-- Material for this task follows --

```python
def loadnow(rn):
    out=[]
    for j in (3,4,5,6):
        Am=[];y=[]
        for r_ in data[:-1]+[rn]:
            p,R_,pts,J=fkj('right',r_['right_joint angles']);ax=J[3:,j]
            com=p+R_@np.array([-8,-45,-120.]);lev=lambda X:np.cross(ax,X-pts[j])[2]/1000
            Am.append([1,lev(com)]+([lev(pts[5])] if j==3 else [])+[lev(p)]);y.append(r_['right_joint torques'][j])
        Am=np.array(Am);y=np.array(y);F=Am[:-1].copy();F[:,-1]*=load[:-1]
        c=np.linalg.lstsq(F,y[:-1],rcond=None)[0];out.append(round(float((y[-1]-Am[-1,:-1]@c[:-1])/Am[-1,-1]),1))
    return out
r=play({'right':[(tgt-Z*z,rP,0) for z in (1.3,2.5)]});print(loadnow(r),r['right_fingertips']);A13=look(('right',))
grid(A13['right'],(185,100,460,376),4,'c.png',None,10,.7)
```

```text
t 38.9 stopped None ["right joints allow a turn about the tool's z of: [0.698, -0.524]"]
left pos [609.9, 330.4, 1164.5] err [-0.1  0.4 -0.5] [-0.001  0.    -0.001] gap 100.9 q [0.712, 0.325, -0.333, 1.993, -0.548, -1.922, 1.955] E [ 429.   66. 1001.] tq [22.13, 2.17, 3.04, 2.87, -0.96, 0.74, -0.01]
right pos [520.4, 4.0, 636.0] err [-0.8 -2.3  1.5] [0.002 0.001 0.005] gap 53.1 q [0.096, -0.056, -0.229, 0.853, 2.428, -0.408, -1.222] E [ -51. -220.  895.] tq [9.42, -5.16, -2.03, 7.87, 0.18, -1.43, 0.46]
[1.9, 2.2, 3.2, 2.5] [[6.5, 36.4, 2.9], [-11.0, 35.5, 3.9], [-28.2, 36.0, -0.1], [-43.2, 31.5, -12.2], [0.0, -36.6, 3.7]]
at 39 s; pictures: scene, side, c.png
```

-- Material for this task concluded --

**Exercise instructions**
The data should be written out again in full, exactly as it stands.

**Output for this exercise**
```python
def loadnow(rn):
    out=[]
    for j in (3,4,5,6):
        Am=[];y=[]
        for r_ in data[:-1]+[rn]:
            p,R_,pts,J=fkj('right',r_['right_joint angles']);ax=J[3:,j]
            com=p+R_@np.array([-8,-45,-120.]);lev=lambda X:np.cross(ax,X-pts[j])[2]/1000
            Am.append([1,lev(com)]+([lev(pts[5])] if j==3 else [])+[lev(p)]);y.append(r_['right_joint torques'][j])
        Am=np.array(Am);y=np.array(y);F=Am[:-1].copy();F[:,-1]*=load[:-1]
        c=np.linalg.lstsq(F,y[:-1],rcond=None)[0];out.append(round(float((y[-1]-Am[-1,:-1]@c[:-1])/Am[-1,-1]),1))
    return out
r=play({'right':[(tgt-Z*z,rP,0) for z in (1.3,2.5)]});print(loadnow(r),r['right_fingertips']);A13=look(('right',))
grid(A13['right'],(185,100,460,376),4,'c.png',None,10,.7)
```

```text
t 38.9 stopped None ["right joints allow a turn about the tool's z of: [0.698, -0.524]"]
left pos [609.9, 330.4, 1164.5] err [-0.1  0.4 -0.5] [-0.001  0.    -0.001] gap 100.9 q [0.712, 0.325, -0.333, 1.993, -0.548, -1.922, 1.955] E [ 429.   66. 1001.] tq [22.13, 2.17, 3.04, 2.87, -0.96, 0.74, -0.01]
right pos [520.4, 4.0, 636.0] err [-0.8 -2.3  1.5] [0.002 0.001 0.005] gap 53.1 q [0.096, -0.056, -0.229, 0.853, 2.428, -0.408, -1.222] E [ -51. -220.  895.] tq [9.42, -5.16, -2.03, 7.87, 0.18, -1.43, 0.46]
[1.9, 2.2, 3.2, 2.5] [[6.5, 36.4, 2.9], [-11.0, 35.5, 3.9], [-28.2, 36.0, -0.1], [-43.2, 31.5, -12.2], [0.0, -36.6, 3.7]]
at 39 s; pictures: scene, side, c.png
```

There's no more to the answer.